Why I Marched
Melissa, her mom and her sister came out the weekend for the March for Women’s Lives.
I never used to worry about Roe V. Wade. I thought it was safe — written in stone. But with the current administration, I’m worried. An article on Salon, Marching for their Lives, was an eye-opener for me.
I’m certain that my family would be surprised, shocked, and disappointed that I would participate in such a march. However, I believe that the issue of abortion is strongly tied to our right to the freedom of religion. It is a religous question of when life begins, and for our government to legistate which religion is correct on that point is tantamount to chosing a state religion. I can’t support that.
There are also so many other women’s health and family planning issues at stake in this next election. One big one is access to birth control both here and abroad. Bush signed into law the so called gag-order which prohibits federal funds to go to any clinic overseas that even discusses the possibility of abortion, even if the US funds are never used for such a purpose. This has severely crippled such clinics overseas in their ability to teach family planning to third world people.
What most fundamentalists don’t understand is that abortion is never the first option. Organizations like Planned Parenthood are committed to the overall reproductive health of women. They would prefer to teach men and women to use birth control and how to have a planned family than to use abortion as the first or only option.
Planned Parenthood was there for me when I was a student in need of regular check-ups and birth control. My health insurance didn’t provide birth control, so I was left on my own. Planned Parenthood offered reduced-price services for me. Sadly, during one of my visits I found out that they could no longer offer free services for those most in-need. They still maintained a sliding scale, but the lowest end was no longer free. These are the people most in need of birth control.
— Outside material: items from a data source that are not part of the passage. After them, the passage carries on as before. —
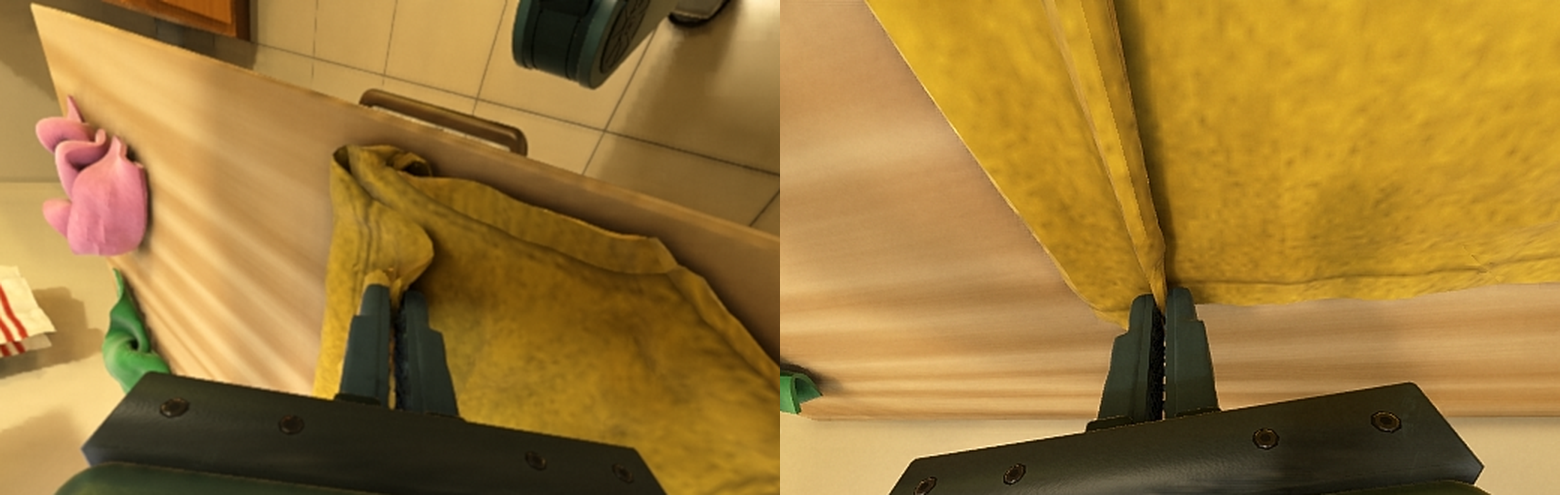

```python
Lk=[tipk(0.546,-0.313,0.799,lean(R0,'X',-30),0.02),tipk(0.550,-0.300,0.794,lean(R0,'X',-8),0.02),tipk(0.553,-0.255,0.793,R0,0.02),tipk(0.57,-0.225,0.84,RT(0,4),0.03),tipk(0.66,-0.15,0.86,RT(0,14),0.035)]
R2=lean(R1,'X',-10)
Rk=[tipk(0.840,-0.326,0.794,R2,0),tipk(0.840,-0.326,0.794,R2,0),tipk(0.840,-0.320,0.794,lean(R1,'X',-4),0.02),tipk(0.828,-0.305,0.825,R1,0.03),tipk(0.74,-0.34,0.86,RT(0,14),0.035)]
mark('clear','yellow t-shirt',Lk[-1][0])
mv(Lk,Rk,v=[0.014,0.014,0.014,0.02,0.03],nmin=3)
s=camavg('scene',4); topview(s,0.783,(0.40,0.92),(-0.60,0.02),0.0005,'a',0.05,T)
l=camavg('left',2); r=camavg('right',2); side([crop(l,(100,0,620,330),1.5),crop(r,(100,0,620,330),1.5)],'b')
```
What the fundamentalists also don’t seem to understand is that the number of abortions did not change after Roe v. Wade. (Sadly I can’t remember my reference for that — I did a report long, long ago and found that statistic in my research.) What it did was change the number of women dying from back-street abortions, clothes hangers and broken glass douches.
Bush’s solution is to teach abstinence. Hello? Abstinence isn’t enough. According to one of the speakers on Sunday, nine out of ten people have had sex before marriage. Nine out of ten. I wonder how many of those have had real sex education in school. I wonder how many of them know how pregnancy happens and how to prevent it. Not enough. Salon had an eye-opening article about the abstinence programs: Bush’s Sex Fantasy.
Salon also had a good short story, Miscarriage of Justice, that might be of interest.